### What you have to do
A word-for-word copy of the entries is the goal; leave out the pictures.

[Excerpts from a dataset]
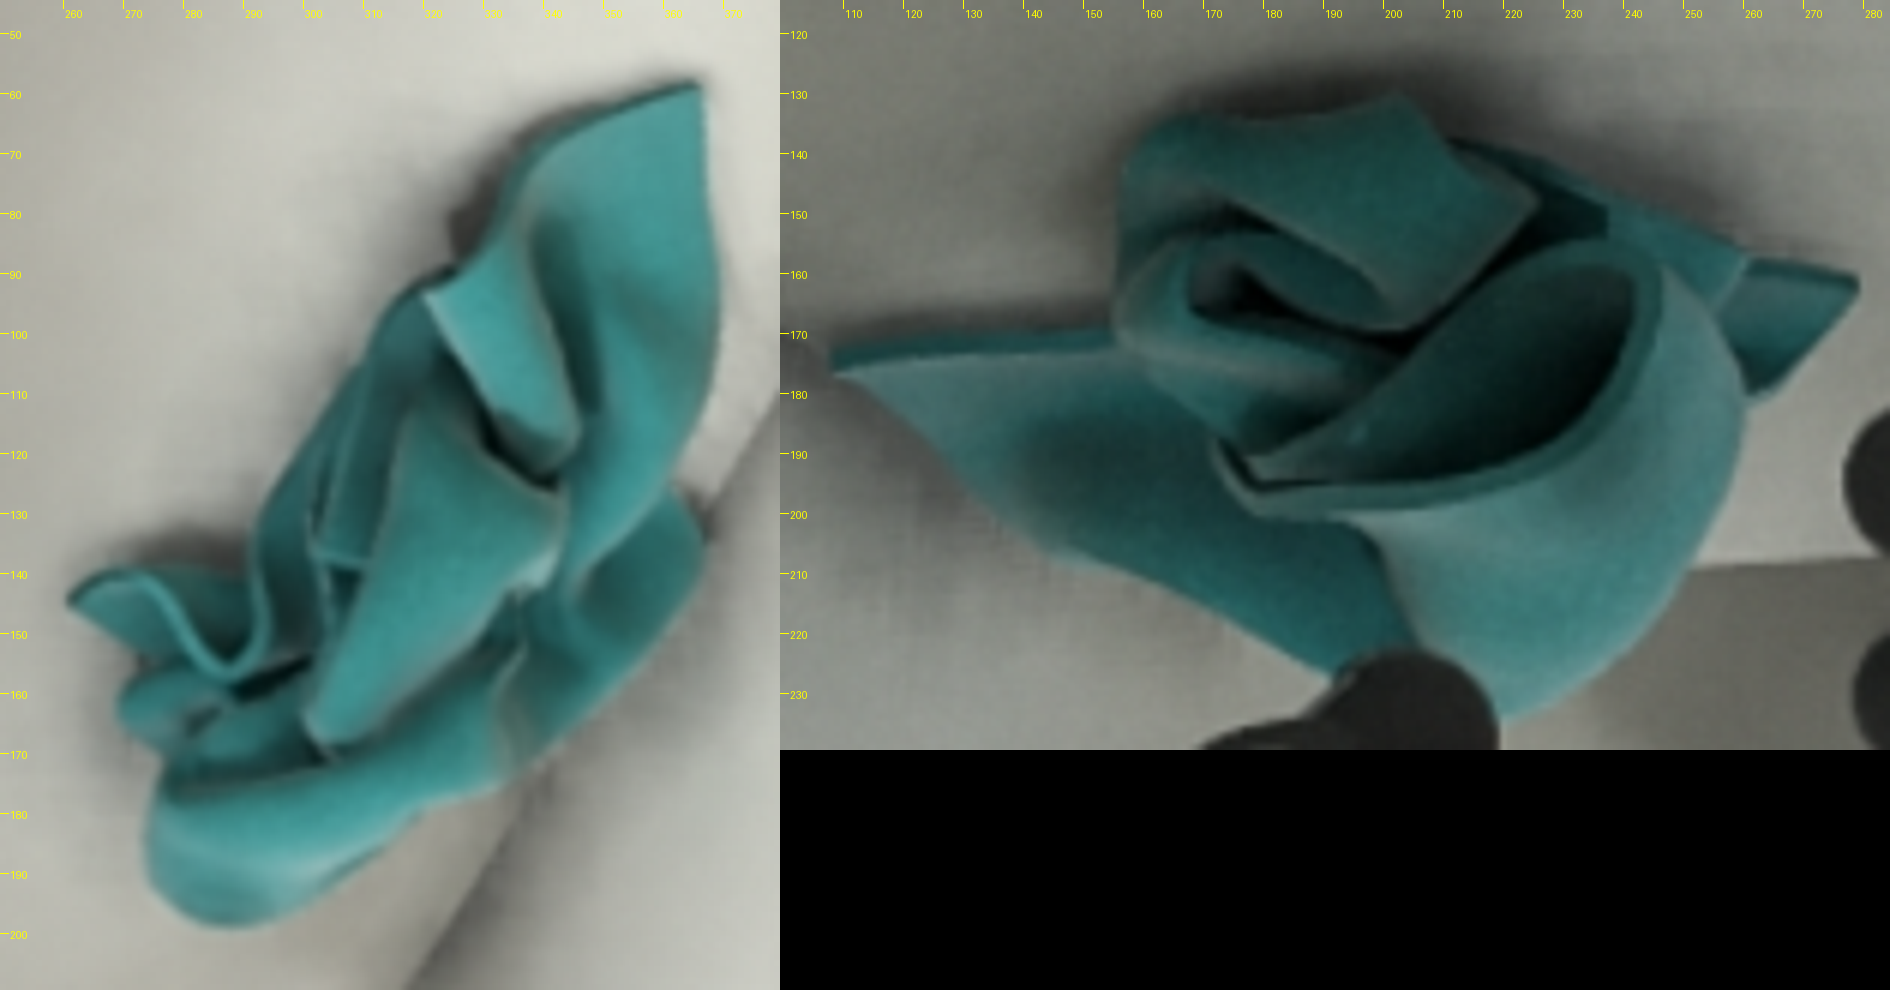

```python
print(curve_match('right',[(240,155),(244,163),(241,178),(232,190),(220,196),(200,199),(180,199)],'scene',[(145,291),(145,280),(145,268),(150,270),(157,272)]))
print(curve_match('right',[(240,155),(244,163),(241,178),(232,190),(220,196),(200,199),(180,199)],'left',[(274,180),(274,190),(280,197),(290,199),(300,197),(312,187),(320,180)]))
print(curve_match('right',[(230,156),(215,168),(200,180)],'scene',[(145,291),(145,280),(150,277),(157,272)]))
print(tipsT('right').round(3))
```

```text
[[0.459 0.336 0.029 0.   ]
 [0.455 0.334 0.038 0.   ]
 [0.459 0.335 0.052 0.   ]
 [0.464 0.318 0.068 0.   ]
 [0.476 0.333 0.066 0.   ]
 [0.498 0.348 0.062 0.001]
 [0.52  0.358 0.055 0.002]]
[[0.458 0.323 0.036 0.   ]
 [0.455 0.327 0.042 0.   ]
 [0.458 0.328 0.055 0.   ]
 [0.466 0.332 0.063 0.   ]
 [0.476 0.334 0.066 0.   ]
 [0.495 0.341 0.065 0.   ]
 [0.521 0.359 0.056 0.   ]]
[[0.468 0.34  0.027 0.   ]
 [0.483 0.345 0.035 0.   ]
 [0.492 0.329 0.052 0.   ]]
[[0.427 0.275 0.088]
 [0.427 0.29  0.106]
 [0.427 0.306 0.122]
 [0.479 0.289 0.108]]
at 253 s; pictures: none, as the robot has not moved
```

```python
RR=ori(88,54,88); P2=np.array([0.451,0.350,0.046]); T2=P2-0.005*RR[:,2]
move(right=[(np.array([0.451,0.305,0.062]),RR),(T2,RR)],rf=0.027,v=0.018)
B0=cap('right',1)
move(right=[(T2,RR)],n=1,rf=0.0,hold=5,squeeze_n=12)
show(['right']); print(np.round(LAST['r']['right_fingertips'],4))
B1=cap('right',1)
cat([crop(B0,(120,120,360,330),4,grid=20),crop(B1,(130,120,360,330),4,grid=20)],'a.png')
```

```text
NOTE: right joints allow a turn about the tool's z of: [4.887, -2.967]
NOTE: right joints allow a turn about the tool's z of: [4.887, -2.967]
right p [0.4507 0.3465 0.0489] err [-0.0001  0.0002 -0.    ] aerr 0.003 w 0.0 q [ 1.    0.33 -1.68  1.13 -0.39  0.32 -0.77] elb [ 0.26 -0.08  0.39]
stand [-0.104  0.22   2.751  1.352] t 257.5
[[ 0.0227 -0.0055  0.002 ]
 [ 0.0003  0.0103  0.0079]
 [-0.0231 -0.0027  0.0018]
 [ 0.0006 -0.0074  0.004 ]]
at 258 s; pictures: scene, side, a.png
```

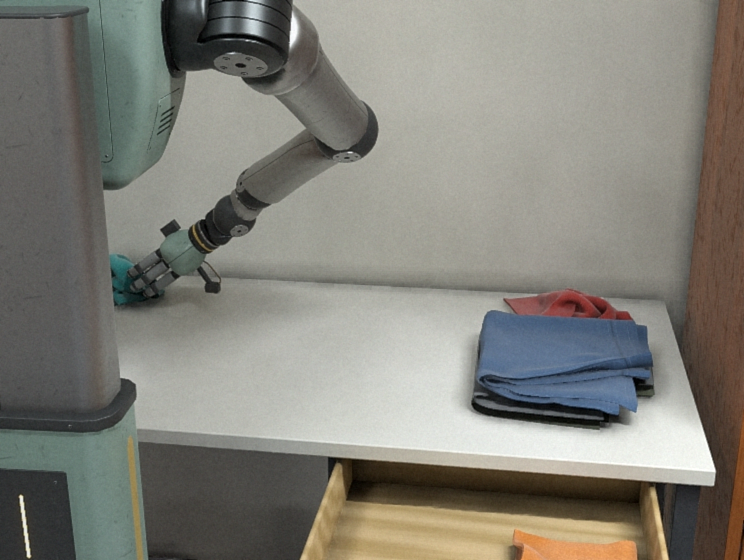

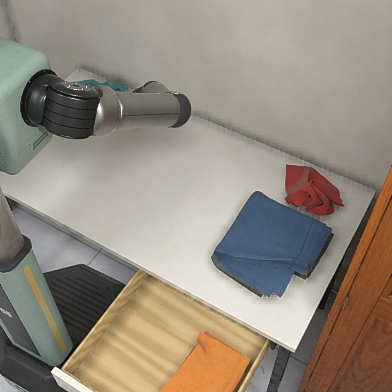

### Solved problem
```python
print(curve_match('right',[(240,155),(244,163),(241,178),(232,190),(220,196),(200,199),(180,199)],'scene',[(145,291),(145,280),(145,268),(150,270),(157,272)]))
print(curve_match('right',[(240,155),(244,163),(241,178),(232,190),(220,196),(200,199),(180,199)],'left',[(274,180),(274,190),(280,197),(290,199),(300,197),(312,187),(320,180)]))
print(curve_match('right',[(230,156),(215,168),(200,180)],'scene',[(145,291),(145,280),(150,277),(157,272)]))
print(tipsT('right').round(3))
```

```text
[[0.459 0.336 0.029 0.   ]
 [0.455 0.334 0.038 0.   ]
 [0.459 0.335 0.052 0.   ]
 [0.464 0.318 0.068 0.   ]
 [0.476 0.333 0.066 0.   ]
 [0.498 0.348 0.062 0.001]
 [0.52  0.358 0.055 0.002]]
[[0.458 0.323 0.036 0.   ]
 [0.455 0.327 0.042 0.   ]
 [0.458 0.328 0.055 0.   ]
 [0.466 0.332 0.063 0.   ]
 [0.476 0.334 0.066 0.   ]
 [0.495 0.341 0.065 0.   ]
 [0.521 0.359 0.056 0.   ]]
[[0.468 0.34  0.027 0.   ]
 [0.483 0.345 0.035 0.   ]
 [0.492 0.329 0.052 0.   ]]
[[0.427 0.275 0.088]
 [0.427 0.29  0.106]
 [0.427 0.306 0.122]
 [0.479 0.289 0.108]]
at 253 s; pictures: none, as the robot has not moved
```

```python
RR=ori(88,54,88); P2=np.array([0.451,0.350,0.046]); T2=P2-0.005*RR[:,2]
move(right=[(np.array([0.451,0.305,0.062]),RR),(T2,RR)],rf=0.027,v=0.018)
B0=cap('right',1)
move(right=[(T2,RR)],n=1,rf=0.0,hold=5,squeeze_n=12)
show(['right']); print(np.round(LAST['r']['right_fingertips'],4))
B1=cap('right',1)
cat([crop(B0,(120,120,360,330),4,grid=20),crop(B1,(130,120,360,330),4,grid=20)],'a.png')
```

```text
NOTE: right joints allow a turn about the tool's z of: [4.887, -2.967]
NOTE: right joints allow a turn about the tool's z of: [4.887, -2.967]
right p [0.4507 0.3465 0.0489] err [-0.0001  0.0002 -0.    ] aerr 0.003 w 0.0 q [ 1.    0.33 -1.68  1.13 -0.39  0.32 -0.77] elb [ 0.26 -0.08  0.39]
stand [-0.104  0.22   2.751  1.352] t 257.5
[[ 0.0227 -0.0055  0.002 ]
 [ 0.0003  0.0103  0.0079]
 [-0.0231 -0.0027  0.0018]
 [ 0.0006 -0.0074  0.004 ]]
at 258 s; pictures: scene, side, a.png
```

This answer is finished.